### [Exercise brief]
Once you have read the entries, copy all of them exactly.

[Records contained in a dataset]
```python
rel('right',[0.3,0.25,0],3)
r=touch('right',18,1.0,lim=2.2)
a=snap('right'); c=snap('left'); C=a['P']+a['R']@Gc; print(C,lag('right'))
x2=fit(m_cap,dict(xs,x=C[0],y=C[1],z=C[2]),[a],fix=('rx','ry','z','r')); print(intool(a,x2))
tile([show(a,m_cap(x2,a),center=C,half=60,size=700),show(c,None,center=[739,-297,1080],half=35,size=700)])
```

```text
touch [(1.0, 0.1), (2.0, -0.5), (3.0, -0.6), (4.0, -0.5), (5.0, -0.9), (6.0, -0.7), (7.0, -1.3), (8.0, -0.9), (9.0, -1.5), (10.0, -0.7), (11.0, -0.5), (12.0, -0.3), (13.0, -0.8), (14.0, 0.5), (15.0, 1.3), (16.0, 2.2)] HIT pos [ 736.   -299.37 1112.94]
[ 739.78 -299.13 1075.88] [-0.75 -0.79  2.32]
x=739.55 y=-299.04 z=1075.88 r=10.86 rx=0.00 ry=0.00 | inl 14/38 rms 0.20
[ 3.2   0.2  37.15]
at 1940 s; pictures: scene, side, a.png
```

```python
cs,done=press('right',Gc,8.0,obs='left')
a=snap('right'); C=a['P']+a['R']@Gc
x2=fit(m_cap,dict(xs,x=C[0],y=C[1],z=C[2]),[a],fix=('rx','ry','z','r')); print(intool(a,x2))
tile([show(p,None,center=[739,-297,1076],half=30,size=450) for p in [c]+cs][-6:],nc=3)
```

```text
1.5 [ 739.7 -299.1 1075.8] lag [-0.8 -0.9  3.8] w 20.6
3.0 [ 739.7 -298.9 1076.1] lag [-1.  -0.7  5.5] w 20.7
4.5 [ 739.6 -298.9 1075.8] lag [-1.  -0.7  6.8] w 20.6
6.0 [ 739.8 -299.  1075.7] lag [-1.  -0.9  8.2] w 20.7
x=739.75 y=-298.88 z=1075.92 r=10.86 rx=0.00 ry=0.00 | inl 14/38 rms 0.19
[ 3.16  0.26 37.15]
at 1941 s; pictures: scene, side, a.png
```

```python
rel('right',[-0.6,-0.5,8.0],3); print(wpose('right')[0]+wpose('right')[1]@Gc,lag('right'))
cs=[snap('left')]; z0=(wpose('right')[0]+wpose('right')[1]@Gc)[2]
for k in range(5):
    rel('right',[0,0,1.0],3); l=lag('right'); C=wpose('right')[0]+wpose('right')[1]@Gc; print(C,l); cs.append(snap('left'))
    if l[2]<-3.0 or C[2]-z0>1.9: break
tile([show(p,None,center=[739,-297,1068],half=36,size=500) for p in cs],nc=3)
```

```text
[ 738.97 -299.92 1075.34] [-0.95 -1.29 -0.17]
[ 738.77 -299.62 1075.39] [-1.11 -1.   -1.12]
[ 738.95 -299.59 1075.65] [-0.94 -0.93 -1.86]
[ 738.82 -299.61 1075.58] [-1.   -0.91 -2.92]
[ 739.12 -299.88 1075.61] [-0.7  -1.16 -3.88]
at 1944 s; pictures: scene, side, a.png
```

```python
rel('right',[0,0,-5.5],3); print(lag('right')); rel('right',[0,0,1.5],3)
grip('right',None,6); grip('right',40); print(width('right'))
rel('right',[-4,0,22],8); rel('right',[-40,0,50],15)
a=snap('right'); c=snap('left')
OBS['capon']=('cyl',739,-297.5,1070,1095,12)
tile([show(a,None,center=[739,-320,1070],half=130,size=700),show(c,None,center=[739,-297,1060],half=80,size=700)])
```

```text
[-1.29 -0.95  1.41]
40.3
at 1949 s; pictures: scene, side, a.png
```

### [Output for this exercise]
```python
rel('right',[0.3,0.25,0],3)
r=touch('right',18,1.0,lim=2.2)
a=snap('right'); c=snap('left'); C=a['P']+a['R']@Gc; print(C,lag('right'))
x2=fit(m_cap,dict(xs,x=C[0],y=C[1],z=C[2]),[a],fix=('rx','ry','z','r')); print(intool(a,x2))
tile([show(a,m_cap(x2,a),center=C,half=60,size=700),show(c,None,center=[739,-297,1080],half=35,size=700)])
```

```text
touch [(1.0, 0.1), (2.0, -0.5), (3.0, -0.6), (4.0, -0.5), (5.0, -0.9), (6.0, -0.7), (7.0, -1.3), (8.0, -0.9), (9.0, -1.5), (10.0, -0.7), (11.0, -0.5), (12.0, -0.3), (13.0, -0.8), (14.0, 0.5), (15.0, 1.3), (16.0, 2.2)] HIT pos [ 736.   -299.37 1112.94]
[ 739.78 -299.13 1075.88] [-0.75 -0.79  2.32]
x=739.55 y=-299.04 z=1075.88 r=10.86 rx=0.00 ry=0.00 | inl 14/38 rms 0.20
[ 3.2   0.2  37.15]
at 1940 s; pictures: scene, side, a.png
```

```python
cs,done=press('right',Gc,8.0,obs='left')
a=snap('right'); C=a['P']+a['R']@Gc
x2=fit(m_cap,dict(xs,x=C[0],y=C[1],z=C[2]),[a],fix=('rx','ry','z','r')); print(intool(a,x2))
tile([show(p,None,center=[739,-297,1076],half=30,size=450) for p in [c]+cs][-6:],nc=3)
```

```text
1.5 [ 739.7 -299.1 1075.8] lag [-0.8 -0.9  3.8] w 20.6
3.0 [ 739.7 -298.9 1076.1] lag [-1.  -0.7  5.5] w 20.7
4.5 [ 739.6 -298.9 1075.8] lag [-1.  -0.7  6.8] w 20.6
6.0 [ 739.8 -299.  1075.7] lag [-1.  -0.9  8.2] w 20.7
x=739.75 y=-298.88 z=1075.92 r=10.86 rx=0.00 ry=0.00 | inl 14/38 rms 0.19
[ 3.16  0.26 37.15]
at 1941 s; pictures: scene, side, a.png
```

```python
rel('right',[-0.6,-0.5,8.0],3); print(wpose('right')[0]+wpose('right')[1]@Gc,lag('right'))
cs=[snap('left')]; z0=(wpose('right')[0]+wpose('right')[1]@Gc)[2]
for k in range(5):
    rel('right',[0,0,1.0],3); l=lag('right'); C=wpose('right')[0]+wpose('right')[1]@Gc; print(C,l); cs.append(snap('left'))
    if l[2]<-3.0 or C[2]-z0>1.9: break
tile([show(p,None,center=[739,-297,1068],half=36,size=500) for p in cs],nc=3)
```

```text
[ 738.97 -299.92 1075.34] [-0.95 -1.29 -0.17]
[ 738.77 -299.62 1075.39] [-1.11 -1.   -1.12]
[ 738.95 -299.59 1075.65] [-0.94 -0.93 -1.86]
[ 738.82 -299.61 1075.58] [-1.   -0.91 -2.92]
[ 739.12 -299.88 1075.61] [-0.7  -1.16 -3.88]
at 1944 s; pictures: scene, side, a.png
```

```python
rel('right',[0,0,-5.5],3); print(lag('right')); rel('right',[0,0,1.5],3)
grip('right',None,6); grip('right',40); print(width('right'))
rel('right',[-4,0,22],8); rel('right',[-40,0,50],15)
a=snap('right'); c=snap('left')
OBS['capon']=('cyl',739,-297.5,1070,1095,12)
tile([show(a,None,center=[739,-320,1070],half=130,size=700),show(c,None,center=[739,-297,1060],half=80,size=700)])
```

```text
[-1.29 -0.95  1.41]
40.3
at 1949 s; pictures: scene, side, a.png
```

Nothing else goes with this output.